Страница 14 из 15
Он лежал на обезображенной щеке, кудри спутались вокруг лица. Анна Павловна вдруг как бы впервые увидела это лицо, здоровую его сторону, и неожиданно поняла, что он очень хорош собой. Гордый подбородок, крупный прямой нос, брови вразлет, а ресницы прямо-таки девичьи… Ей нестерпимо захотелось прикоснуться к этому лицу.
Тихонько, боясь потревожить его, она протянула руку и отвела со лба влажную от пота прядь. И тут же ее рука попала в железную хватку: он смотрел сквозь нее невидящими глазами и сильно сжимал ее кисть. Затем, отпустив, проговорил в бреду что-то невнятное, отбросил одеяло, дернулся вставать и, обессилев, упал обратно. Она замерла и смотрела на него, не дыша и не двигаясь, чтоб не вызвать снова порывов, которые могли навредить ему.
…Тело Ареса, бога войны… В ее голове вдруг пронеслись безумные, сладострастные картины, кровь бросилась ей в лицо. Баронесса вскочила и распахнула настежь окно, остужая разгоревшееся воображение. Ей казалось, войди кто, ему сразу станет очевидно ее постыдное состояние, которому сама она не знала названия.

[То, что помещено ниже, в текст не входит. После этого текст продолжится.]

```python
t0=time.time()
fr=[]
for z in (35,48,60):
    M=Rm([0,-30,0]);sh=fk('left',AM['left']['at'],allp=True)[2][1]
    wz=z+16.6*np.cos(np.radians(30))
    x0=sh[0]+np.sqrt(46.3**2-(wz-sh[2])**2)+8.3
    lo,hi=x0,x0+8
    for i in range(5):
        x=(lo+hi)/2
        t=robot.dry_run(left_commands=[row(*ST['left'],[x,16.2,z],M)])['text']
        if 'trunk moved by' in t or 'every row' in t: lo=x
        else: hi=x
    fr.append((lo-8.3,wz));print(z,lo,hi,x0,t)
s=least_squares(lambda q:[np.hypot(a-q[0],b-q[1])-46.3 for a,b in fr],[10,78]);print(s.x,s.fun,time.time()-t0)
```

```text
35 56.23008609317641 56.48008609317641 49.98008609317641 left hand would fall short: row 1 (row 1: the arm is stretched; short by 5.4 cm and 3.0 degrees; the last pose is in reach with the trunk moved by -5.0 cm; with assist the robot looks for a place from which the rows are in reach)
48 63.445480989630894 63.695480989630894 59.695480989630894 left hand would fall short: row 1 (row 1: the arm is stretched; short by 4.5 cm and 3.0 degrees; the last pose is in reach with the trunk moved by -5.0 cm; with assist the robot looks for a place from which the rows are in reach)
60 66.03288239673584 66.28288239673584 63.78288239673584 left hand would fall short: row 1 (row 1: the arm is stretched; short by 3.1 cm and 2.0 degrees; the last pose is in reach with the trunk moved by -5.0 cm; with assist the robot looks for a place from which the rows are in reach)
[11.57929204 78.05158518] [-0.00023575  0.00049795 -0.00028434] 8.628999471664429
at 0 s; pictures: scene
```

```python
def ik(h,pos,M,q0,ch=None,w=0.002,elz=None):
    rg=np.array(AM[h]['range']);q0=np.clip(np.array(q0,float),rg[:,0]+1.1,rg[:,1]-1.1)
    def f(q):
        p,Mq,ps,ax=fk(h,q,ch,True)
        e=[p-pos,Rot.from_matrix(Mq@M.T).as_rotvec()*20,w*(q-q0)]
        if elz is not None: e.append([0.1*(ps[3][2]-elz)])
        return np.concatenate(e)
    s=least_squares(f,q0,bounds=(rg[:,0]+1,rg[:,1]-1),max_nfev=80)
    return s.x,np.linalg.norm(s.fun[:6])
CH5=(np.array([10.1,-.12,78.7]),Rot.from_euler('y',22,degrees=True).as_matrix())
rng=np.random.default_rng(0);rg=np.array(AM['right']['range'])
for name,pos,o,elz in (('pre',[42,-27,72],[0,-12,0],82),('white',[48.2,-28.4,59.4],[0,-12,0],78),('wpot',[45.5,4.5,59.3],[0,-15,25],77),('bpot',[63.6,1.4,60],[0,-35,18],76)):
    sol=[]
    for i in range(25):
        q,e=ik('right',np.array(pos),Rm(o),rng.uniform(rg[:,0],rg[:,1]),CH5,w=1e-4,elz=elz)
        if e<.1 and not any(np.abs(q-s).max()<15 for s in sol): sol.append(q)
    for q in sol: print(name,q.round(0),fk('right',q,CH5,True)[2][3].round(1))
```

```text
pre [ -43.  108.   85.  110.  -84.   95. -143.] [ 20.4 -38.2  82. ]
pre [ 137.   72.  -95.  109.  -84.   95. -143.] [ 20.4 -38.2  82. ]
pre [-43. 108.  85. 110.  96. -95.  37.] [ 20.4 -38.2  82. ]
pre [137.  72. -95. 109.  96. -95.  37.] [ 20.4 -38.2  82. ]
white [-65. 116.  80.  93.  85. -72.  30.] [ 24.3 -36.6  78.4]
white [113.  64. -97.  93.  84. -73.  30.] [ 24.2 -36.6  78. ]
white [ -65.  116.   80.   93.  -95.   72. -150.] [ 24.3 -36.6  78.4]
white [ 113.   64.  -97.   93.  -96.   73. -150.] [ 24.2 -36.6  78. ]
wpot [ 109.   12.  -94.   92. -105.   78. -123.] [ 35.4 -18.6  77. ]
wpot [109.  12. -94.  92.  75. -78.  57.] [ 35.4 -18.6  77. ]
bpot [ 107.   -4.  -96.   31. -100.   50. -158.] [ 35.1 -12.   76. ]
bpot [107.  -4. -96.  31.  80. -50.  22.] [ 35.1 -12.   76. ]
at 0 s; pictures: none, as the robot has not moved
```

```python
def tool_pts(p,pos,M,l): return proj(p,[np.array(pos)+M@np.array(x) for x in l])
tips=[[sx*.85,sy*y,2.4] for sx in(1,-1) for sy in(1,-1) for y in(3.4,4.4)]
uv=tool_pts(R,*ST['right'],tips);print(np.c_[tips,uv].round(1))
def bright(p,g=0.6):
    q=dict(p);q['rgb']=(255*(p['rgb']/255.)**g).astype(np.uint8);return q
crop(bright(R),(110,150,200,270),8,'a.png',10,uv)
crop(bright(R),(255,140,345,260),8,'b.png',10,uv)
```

В глубоком замешательстве и смятении всех чувств прошла для нее эта ночь. К утру жар, слава Богу, спал; заглянувший к больному доктор влил ему в рот опийной настойки и сказал, что теперь пациент проспит сутки, не меньше, и что опасность миновала. Узнав, что самое страшное позади, Анна Павловна наконец заплакала.
— Что ж, Трофим, я поеду к себе, ты уж береги барина, скоро он выздоровеет и все станет как раньше…
— Как раньше никак невозможно, барыня… разжалуют нас теперя, как пить дать разжалуют. Да и сошлют, куда макар телят не гонял, прощения просим…
— Как разжалуют? Куда сошлют?!
Новая опасность нависала над ним. И это теперь, когда у нее только отлегло от сердца!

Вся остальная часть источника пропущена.